‘Jogamos fora 30% dos alimentos
que compramos, metade sem nem abrir o pacote’. Entrevista com José Esquinas.
José Esquinas expõe o desperdício
como um grave responsável pela falta de acesso aos alimentos e ressalta que com
2% do dinheiro gasto para salvar os bancos se poderia ter acabado com a fome.
Por: Gabriela Sánchez – El Diário / Tradução:
Caio Coelho.
Depois de trabalhar 30 anos para a Organização
das Nações Unidas para Agricultura e Alimentação (FAO), José Esquinas parece
tentar ajudar a erradicar a fome com cada palavra que profere. Tachado de
idealista em mais de uma ocasião, é muito claro que o objetivo que persegue não
é utopia: em um mundo que produz o suficiente para alimentar 50% a mais da
população mundial com comida, não entende como cerca de 40 mil pessoas morrem
todos os dias por não comer.
Ele não entende, mas explica e aponta as
responsabilidades: a falta de vontade política impede o acesso aos alimentos em
alguns países. Refere-se à falta de ação dos líderes para evitar o desperdício.
Que não regula o mercado de alimentos para acabar com a especulação e continuar
a permitir a apropriação de terras. Que mantém os números da “maior pandemia da
humanidade” que provoca essas “mortes silenciosas”.
Como embaixador da Campanha “Alimentos com
poder”, da ONG Oxfam Intermón, que coloca o devido foco na capacidade de
produção de alimentos como um meio de promover o desenvolvimento sustentável,
Esquinas nos acolhe com o claro desejo de falar.
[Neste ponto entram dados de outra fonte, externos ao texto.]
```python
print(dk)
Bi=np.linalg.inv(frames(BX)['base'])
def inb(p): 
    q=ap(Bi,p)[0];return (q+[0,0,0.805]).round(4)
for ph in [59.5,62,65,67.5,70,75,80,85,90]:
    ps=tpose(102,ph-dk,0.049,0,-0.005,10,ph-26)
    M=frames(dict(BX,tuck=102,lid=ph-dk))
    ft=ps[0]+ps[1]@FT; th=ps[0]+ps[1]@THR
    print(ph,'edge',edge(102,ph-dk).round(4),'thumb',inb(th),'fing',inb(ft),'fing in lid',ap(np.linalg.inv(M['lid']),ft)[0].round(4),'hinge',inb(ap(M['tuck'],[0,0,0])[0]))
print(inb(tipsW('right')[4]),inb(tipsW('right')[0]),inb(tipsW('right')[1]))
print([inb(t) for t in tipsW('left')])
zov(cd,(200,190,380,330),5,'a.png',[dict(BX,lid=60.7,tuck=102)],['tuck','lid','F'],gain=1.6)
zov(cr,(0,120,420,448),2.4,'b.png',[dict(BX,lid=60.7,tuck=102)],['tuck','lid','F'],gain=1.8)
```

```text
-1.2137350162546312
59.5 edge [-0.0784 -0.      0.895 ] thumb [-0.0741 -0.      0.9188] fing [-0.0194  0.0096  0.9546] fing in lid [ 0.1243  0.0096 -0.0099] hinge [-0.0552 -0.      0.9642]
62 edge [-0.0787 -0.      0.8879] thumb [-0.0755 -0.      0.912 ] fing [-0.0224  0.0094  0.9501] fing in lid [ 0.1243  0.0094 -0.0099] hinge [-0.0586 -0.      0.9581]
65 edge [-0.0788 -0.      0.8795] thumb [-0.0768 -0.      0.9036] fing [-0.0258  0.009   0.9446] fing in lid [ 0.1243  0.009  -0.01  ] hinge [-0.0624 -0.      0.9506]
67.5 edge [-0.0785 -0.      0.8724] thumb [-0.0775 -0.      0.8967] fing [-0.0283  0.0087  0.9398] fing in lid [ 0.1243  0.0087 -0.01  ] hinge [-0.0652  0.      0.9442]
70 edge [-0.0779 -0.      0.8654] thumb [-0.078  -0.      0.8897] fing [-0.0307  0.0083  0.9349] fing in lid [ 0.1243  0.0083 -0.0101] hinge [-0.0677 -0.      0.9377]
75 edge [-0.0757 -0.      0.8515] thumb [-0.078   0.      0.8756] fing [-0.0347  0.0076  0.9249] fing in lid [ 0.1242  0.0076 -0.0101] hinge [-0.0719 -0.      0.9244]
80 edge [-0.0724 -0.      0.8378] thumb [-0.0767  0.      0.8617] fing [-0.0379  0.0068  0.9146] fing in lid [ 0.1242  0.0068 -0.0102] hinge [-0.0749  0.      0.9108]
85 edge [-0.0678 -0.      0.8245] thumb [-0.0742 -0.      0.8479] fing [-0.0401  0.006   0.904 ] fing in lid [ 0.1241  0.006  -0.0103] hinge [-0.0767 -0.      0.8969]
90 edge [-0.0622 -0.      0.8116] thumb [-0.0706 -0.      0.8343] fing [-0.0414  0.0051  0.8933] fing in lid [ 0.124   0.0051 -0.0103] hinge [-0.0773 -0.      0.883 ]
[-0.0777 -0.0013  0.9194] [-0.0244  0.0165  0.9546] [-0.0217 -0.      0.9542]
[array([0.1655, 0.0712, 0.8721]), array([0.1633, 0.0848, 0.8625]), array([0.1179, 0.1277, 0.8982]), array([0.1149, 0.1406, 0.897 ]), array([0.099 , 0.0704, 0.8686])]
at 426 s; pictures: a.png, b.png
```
Aos 68 anos, depois de passar
por universidades de prestígio, confessa qual foi a mais produtiva: o campo.
Escolhe um professor: seu pai. Daí, talvez, vem a sua paixão pela agricultura e
dedicação para atingir seu objetivo: conseguir que ninguém sofra para encher o
estômago.
Eis a entrevista.
Qual é o verdadeiro poder dos alimentos?
A alimentação é a base, sem alimentos não há vida. Mas não só isso, é muito mais. Um estômago vazio, uma pessoa com fome, vai usar toda sua capacidade criativa para tentar se alimentar. Nada mais. No entanto, quando está alimentada, utiliza toda essa energia para criar, interagir, para ajudar, para ser um membro ativo da sociedade e se desenvolver como cidadão em todos os aspectos.
Quando se fala em ajudar na erradicação da fome,
é muito mais do que falar em assistência social. Não consiste apenas em
entregar alimentos, mas em ajudar a pessoa a se ajudar, ajudar as populações a
não ter a necessidade de pedir comida, porque eles podem produzir por si próprios.
Isso envolve a ideia de sustentabilidade. Estes são os alimentos com poder.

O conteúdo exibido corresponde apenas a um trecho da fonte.